Em vez de reconhecer o fato de que, dali em diante, o modelo de Estado-empresário e de substituição de importações não teria mais como ser mantido por causa da enorme e abrupta restrição fiscal e creditícia surgida em 1982, os governantes optaram, nos anos seguintes, principalmente durante o governo Sarney (1985-1990), por insistir na salvação do que não tinha mais como dar certo.
A extensão do modelo de forte intervenção do Estado na economia e de fechamento comercial criou dificuldades que visivelmente até hoje impedem o país de voltar a crescer de acordo com seu potencial histórico. A insistência, ademais, permitiu que os setores da sociedade beneficiados por aquele regime econômico – a burocracia estatal e a indústria – se organizassem e reagissem a mudanças.
A fatura do atraso – a escalada permanente dos preços a níveis crônicos e depois hiperinflacionários – foi paga por todos, mas especialmente pelos pobres, de quem o chamado “imposto inflacionário” mais retira renda.
Crises econômicas costumam ser semeadas durante períodos de bonança, quando cidadãos e empresas perdem a noção do risco ao acreditar que o ciclo econômico em que estão jamais acabará. A explosão do preço do petróleo no início da década de 1970 elevou a níveis impensáveis a liquidez mundial.

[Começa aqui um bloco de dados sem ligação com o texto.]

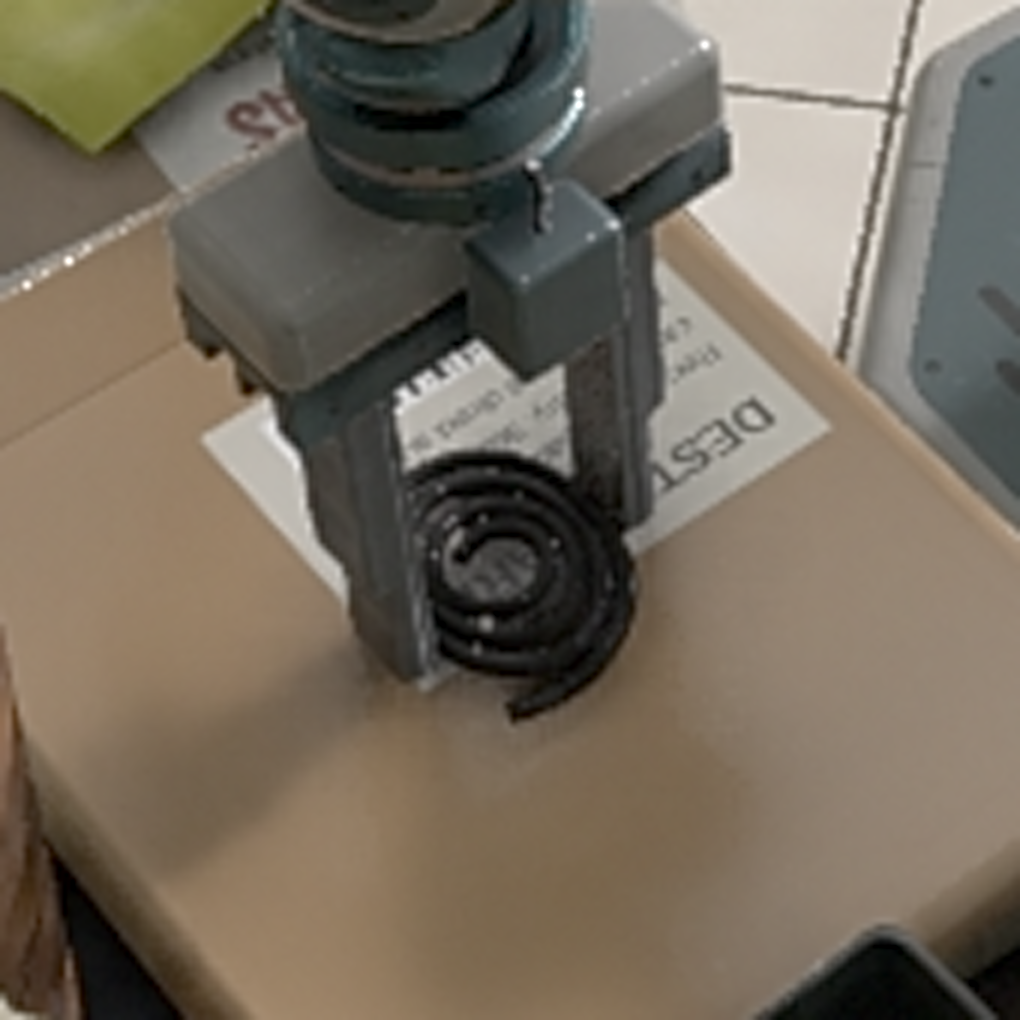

A derrama de “petrodólares” derrubou fortemente as taxas de juros cobradas pelos bancos internacionais. Ato contínuo, essas instituições ofereceram crédito a um custo muito baixo a países como o Brasil, que, sendo estruturalmente uma economia importadora de capitais, foi à banca buscar esses recursos.
O país terminara a década de 1960 com dívida externa em torno de US$ 6 bilhões. Dez anos depois, graças ao funding dos “petrodólares”, essa dívida saltou para algo próximo de US$ 100 bilhões.

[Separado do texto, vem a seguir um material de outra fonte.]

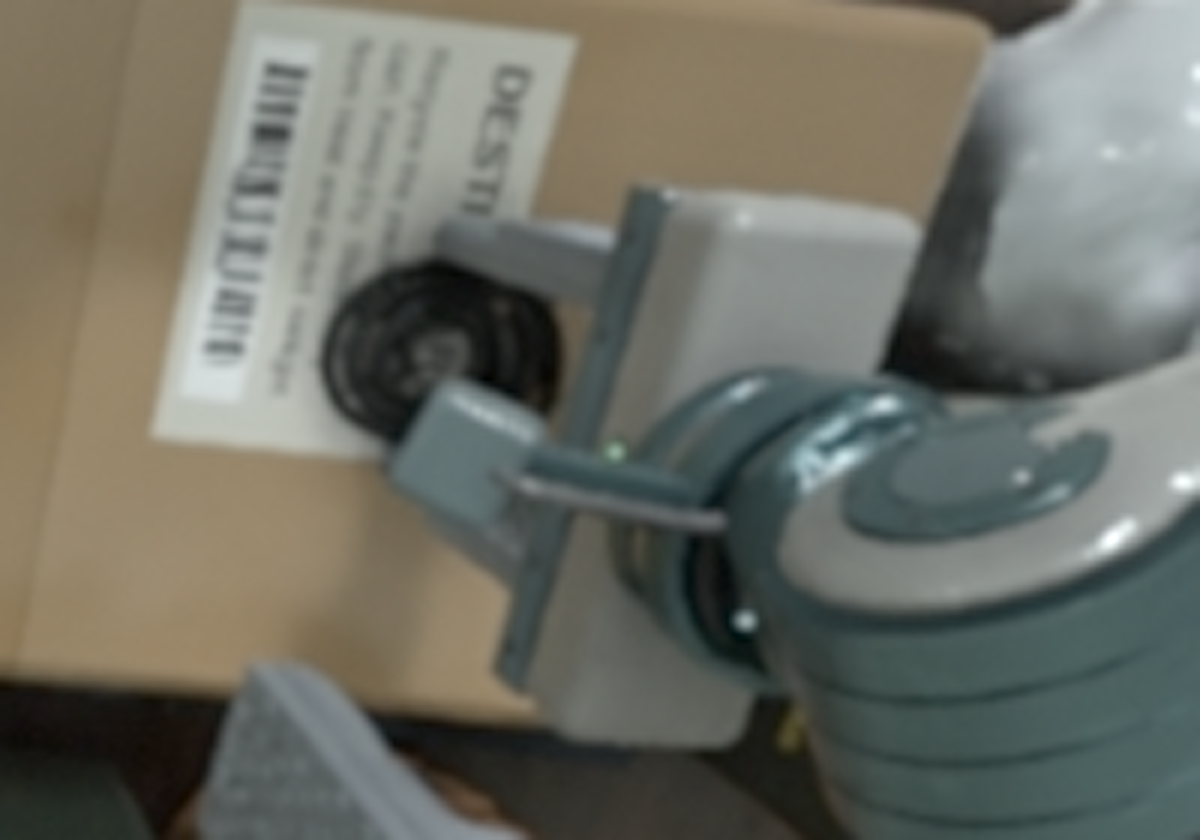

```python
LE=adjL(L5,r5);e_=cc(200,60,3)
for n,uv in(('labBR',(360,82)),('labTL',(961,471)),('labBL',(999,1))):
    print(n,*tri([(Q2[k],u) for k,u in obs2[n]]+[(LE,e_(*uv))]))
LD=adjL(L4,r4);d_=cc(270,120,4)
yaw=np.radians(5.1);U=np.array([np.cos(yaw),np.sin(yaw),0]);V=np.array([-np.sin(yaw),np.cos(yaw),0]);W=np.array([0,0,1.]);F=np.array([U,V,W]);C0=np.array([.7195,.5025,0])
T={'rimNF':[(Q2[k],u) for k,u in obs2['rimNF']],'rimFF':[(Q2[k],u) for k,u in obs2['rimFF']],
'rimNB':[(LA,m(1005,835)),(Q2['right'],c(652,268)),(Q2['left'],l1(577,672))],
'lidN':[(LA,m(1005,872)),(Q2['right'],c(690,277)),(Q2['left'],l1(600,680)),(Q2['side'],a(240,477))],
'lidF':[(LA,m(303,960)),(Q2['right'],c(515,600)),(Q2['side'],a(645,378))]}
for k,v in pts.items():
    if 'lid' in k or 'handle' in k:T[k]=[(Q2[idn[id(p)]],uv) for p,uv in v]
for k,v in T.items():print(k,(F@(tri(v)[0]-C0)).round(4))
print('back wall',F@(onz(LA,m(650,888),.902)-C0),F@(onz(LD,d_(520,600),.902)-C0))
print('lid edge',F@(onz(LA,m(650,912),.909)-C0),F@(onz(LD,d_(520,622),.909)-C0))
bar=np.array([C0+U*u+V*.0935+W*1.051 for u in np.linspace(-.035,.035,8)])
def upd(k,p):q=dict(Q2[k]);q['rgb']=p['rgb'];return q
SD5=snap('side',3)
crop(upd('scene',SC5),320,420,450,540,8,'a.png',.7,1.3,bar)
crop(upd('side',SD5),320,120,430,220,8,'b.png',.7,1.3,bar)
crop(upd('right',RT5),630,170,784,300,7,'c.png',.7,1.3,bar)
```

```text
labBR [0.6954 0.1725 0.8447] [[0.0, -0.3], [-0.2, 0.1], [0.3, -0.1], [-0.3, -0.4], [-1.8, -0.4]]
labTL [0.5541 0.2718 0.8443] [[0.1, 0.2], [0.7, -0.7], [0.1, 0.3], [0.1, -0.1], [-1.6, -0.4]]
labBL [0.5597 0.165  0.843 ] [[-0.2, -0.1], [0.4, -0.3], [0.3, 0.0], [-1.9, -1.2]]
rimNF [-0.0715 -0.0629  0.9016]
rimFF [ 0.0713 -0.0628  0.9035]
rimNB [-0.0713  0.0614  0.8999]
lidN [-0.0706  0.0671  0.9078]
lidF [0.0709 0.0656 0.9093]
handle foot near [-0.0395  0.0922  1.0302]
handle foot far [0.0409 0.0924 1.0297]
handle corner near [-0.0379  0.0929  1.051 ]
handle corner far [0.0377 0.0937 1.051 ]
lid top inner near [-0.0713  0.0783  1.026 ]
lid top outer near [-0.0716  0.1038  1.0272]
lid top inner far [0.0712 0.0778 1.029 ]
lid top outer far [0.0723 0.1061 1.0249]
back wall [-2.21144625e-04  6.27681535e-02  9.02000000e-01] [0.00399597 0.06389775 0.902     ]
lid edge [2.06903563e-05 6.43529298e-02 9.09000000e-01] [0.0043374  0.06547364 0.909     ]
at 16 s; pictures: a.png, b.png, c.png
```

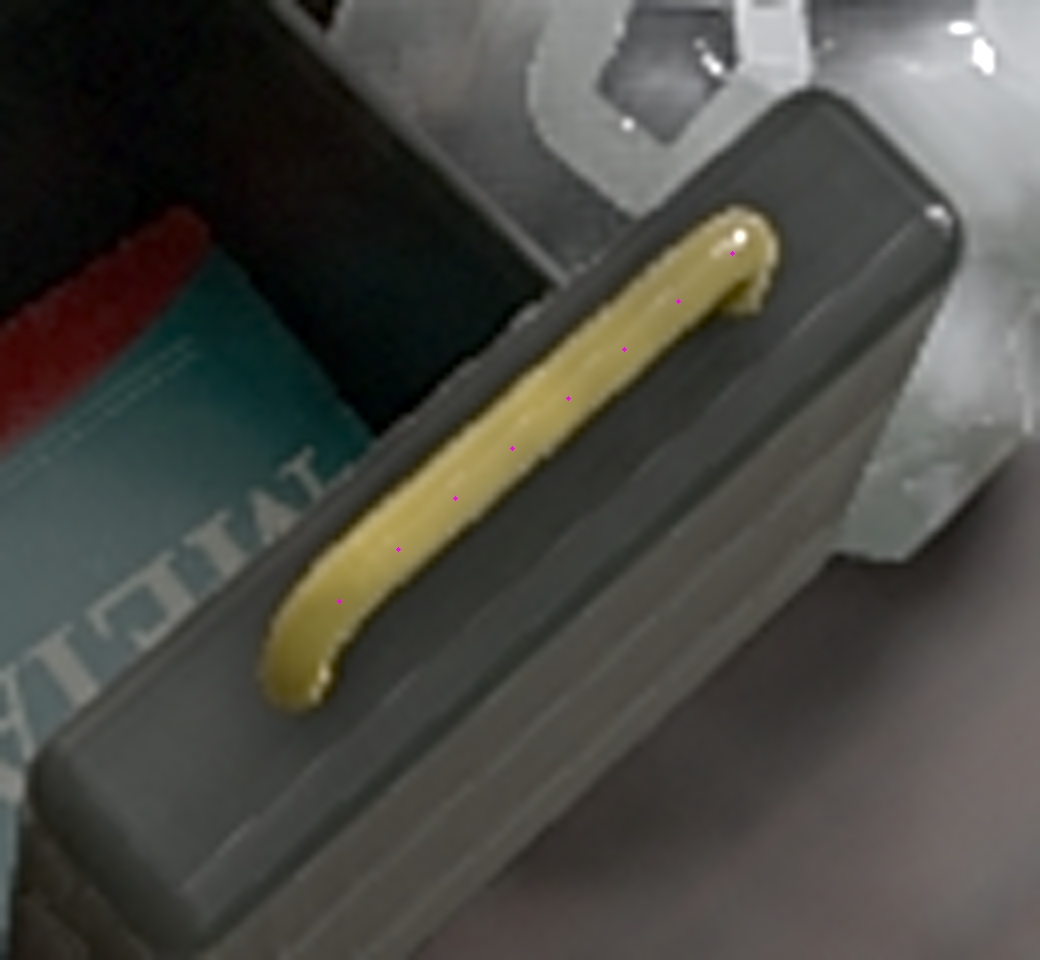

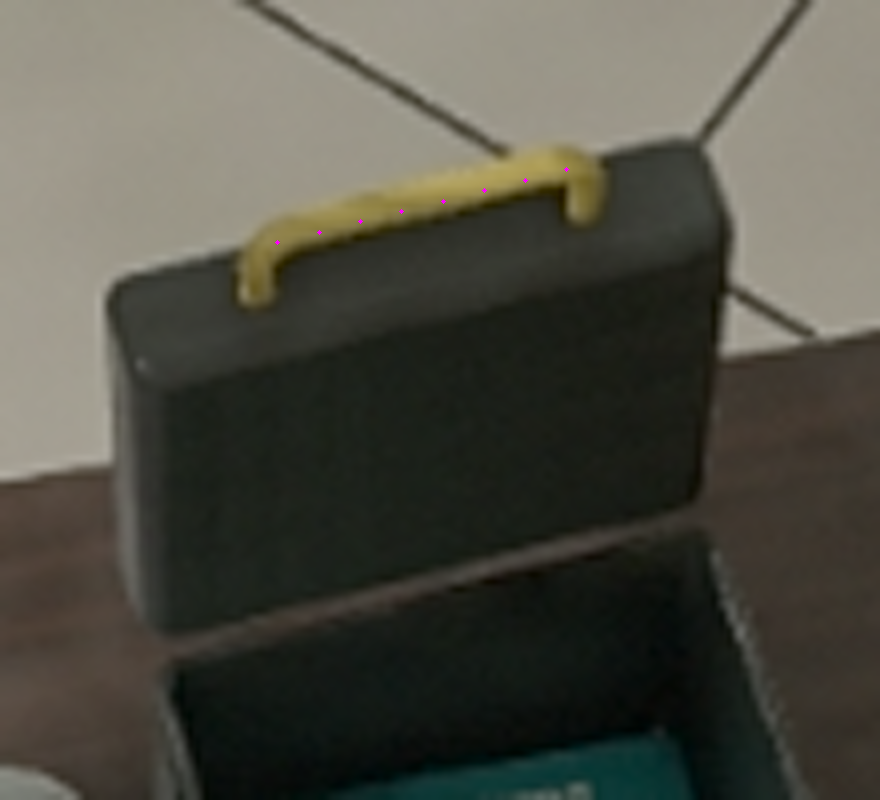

O Brasil precisava desse dinheiro? Não se tenha dúvida. Foi isso que permitiu promover um ambicioso investimento em infraestrutura, absolutamente necessário para uma economia que, naquele momento, crescia acima de 10% ao ano, o ritmo mais veloz do planeta.
Com o dinheiro da dívida externa, o país criou um sistema elétrico integrado nacionalmente, expandiu fortemente a capacidade geradora de energia, implantou um sistema de telefonia federal razoavelmente moderno, construiu rodovias federais cortando praticamente todo o território, inspiradas no modelo americano, ampliou aeroportos, ferrovias etc.
A crença de que a dívida seria honrada se baseava na percepção, correta, de que, como a economia avançava num ritmo veloz, não faltariam receitas para pagar os débitos.
O problema é que as taxas de juros, embora baixas, eram flutuantes. Como a segunda crise do petróleo, em 1979, provocou nova escalada nos preços dos combustíveis, a inflação americana assanhou-se, chegando a atingir mais de 20%
A reação do Federal Reserve (Fed) foi a que se espera de um banco central independente: elevar a taxa de juros para conter a demanda e, consequentemente, os preços. A pancada no custo do dinheiro bateu nos juros flutuantes das dívidas dos países do chamado Terceiro Mundo e então a quebradeira foi generalizada.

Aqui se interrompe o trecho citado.